Messung kleiner Widerstände

Gelegentlich will man auch kleinere Widerstände unter 1Ω messen; da heute eigentlich immer ein digitales Multimeter mit einer Auflösung von 10mV vorhanden ist, gibt es ausser der klassischen Thomson-Meßbrücke noch ein paar Alternativen:

  • Labornetzgerät mit einstellbarer 1A Strombegrenzung und Anzeige des Stroms (digital):
    1. Messkabel kurzschliessen und auf 1A Strom einstellen
    2. Widerstand anschliessen und mit dem Digital-Mulitmeter die Spannung direkt am Widerstand messen: 1V entspricht 1 Ohm
  • Mit einem Kühlkörper, einem LM317K und einem 1,25Ω Widerstand eine Konstantstromquelle für 1A bauen und vor ein Netzgerät schalten, weiter wie oben. Durch Parallelschalten von einem 1,5Ω mit einem 6,8Ω Widerstand erhält man 1,23Ω; das ist meist genau genug. (1,5 || 8.2 || 82 ergibt 1,249; sinnvoll nur, wenn der 1,5Ω Widerstand 1% Toleranz hat).

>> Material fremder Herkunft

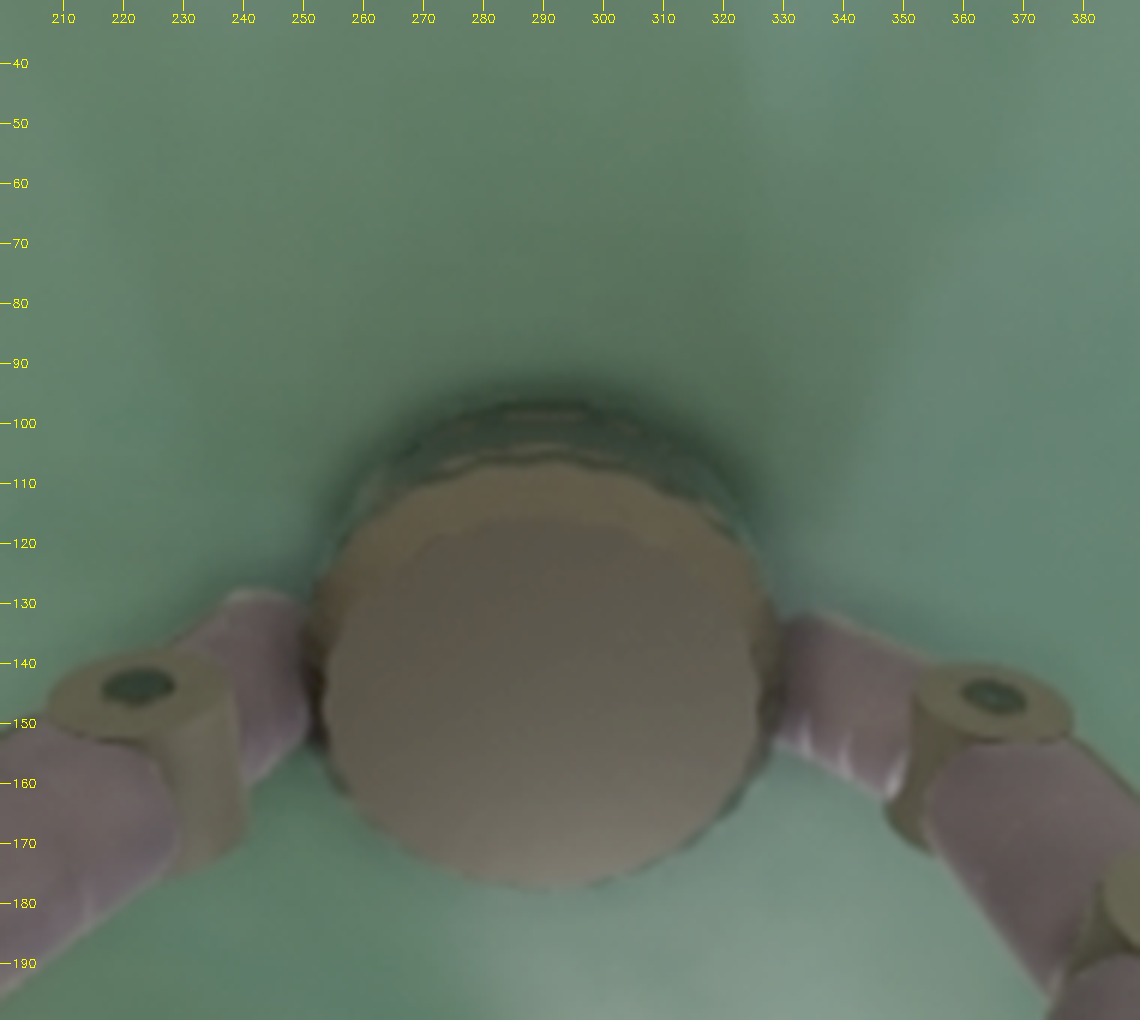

  • Hat man ein Multimeter mit 1A Bereich, kann man für den LM317 auch einen 1,5Ω Widerstand und einen Spannungteiler 2k mit Trimmer 1k Ohm (d.h. für 1,5V Ausgangsspannung) verwenden und dann auf genau 1A trimmen
  • Justierbare Konstantstromquelle wie vor, aber man besorgt / leiht sich einen ausgemessenen Widerstand von 1,5Ω oder 1,8Ω und gleicht auf 1,5 bzw 1,8 Volt daran ab (für ein 200-er Multimeter, damit es im genausten Bereich arbeitet).
  • Meßwiderstand 10Ω 10W als Vorwiderstand an ca. 10 Volt in Reihe mit dem Prüfling legen, und die Spannungen direkt an beiden Widerständen messen; Spannung am Prüfling durch Spannung am Vorwiderstand, das ganze mal 10Ω rechnen.

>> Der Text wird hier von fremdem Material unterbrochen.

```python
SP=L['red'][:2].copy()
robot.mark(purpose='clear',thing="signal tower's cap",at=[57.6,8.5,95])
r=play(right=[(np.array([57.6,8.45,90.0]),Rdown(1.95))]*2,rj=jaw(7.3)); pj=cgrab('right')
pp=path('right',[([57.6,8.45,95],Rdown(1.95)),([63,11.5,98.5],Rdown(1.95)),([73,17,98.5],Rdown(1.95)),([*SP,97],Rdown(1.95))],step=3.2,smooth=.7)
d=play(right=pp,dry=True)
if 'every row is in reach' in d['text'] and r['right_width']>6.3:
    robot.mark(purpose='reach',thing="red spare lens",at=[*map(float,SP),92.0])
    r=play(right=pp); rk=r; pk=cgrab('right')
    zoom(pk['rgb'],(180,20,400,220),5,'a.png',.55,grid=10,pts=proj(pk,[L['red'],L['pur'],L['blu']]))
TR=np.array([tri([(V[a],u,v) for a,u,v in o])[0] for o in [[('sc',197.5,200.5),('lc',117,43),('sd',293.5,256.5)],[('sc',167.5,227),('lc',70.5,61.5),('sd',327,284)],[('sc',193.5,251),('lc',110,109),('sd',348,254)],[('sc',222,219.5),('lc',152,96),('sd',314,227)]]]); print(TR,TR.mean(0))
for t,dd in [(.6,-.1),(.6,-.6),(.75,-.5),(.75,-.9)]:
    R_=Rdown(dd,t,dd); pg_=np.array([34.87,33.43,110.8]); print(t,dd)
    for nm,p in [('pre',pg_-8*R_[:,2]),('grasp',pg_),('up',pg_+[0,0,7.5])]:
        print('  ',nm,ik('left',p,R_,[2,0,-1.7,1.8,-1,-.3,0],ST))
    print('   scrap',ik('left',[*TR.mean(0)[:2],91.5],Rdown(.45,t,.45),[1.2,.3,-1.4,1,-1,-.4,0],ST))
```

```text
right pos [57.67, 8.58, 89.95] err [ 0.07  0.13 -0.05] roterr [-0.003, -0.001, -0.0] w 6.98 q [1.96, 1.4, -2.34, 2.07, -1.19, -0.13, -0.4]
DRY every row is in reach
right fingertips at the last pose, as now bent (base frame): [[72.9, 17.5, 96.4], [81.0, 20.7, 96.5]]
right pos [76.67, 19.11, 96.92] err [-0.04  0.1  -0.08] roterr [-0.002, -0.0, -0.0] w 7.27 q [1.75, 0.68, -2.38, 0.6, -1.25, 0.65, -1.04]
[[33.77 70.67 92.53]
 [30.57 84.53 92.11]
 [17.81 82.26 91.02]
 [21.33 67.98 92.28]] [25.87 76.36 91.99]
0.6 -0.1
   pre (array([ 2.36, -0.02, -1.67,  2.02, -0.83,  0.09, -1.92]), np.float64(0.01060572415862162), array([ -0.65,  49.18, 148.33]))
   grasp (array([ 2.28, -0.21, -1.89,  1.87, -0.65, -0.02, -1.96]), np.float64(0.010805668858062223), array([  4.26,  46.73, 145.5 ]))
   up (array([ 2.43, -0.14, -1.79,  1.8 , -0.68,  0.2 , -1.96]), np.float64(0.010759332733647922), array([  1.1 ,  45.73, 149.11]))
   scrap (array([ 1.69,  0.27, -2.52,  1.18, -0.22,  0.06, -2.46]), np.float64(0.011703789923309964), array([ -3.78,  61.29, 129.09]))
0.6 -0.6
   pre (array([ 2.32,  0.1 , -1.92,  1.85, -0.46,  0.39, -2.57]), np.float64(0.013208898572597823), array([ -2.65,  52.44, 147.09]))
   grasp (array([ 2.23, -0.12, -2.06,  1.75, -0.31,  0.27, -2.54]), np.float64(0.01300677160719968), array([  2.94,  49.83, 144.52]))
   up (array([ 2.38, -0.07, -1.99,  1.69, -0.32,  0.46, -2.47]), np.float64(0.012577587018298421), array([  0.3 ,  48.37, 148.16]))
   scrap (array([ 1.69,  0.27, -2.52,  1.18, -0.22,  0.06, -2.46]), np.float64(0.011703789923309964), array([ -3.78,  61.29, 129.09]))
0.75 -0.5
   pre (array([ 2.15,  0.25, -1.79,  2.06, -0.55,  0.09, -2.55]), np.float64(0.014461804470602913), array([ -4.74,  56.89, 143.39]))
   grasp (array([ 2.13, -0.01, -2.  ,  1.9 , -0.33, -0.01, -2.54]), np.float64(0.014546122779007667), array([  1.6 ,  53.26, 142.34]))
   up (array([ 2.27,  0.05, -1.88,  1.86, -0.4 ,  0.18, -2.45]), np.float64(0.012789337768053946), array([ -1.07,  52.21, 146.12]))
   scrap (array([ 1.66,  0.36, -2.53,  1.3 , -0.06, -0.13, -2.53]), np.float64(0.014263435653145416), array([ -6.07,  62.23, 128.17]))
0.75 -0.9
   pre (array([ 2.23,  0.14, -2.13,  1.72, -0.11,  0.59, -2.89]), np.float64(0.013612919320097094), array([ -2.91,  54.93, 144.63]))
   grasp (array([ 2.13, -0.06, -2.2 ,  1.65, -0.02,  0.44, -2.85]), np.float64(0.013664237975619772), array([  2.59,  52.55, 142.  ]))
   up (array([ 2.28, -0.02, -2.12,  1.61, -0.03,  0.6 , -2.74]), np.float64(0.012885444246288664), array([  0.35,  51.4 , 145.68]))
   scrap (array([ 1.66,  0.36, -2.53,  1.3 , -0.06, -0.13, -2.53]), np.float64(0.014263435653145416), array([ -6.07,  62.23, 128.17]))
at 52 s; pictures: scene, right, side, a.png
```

  • Hochlastwiderstand von 10Ω 10W in Reihe mit einem Referenzwiderstand von 1Ω 1W und dem Prüfling legen; Spannungsverhältnis am Referenzwiderstand und Prüfling verwenden wie vor. Der Hochlastwiderstand dient hier nur als Strombegrenzung. Gut geeignet ist eine Glülampe 12V ca. 12W. Da der Strom nur gross genug sein muss, um ausreichende Genauigkeit bei der Spannungsmessung zu erlauben, kann die Leistungsaufname der Glühlampe auch kleiner sein (z.B. 12V 5W).
Vorsicht: So zügig wie möglich messen und wieder ausschalten, damit nichts verschmort; der Prüfling wird mit 1A beaufschlagt; das sind bei 1Ω dann schon 1W.

Liegt der Prüfling zwischen 1 und 10 Ohm, sind eher 0.1 A Messstrom angebracht.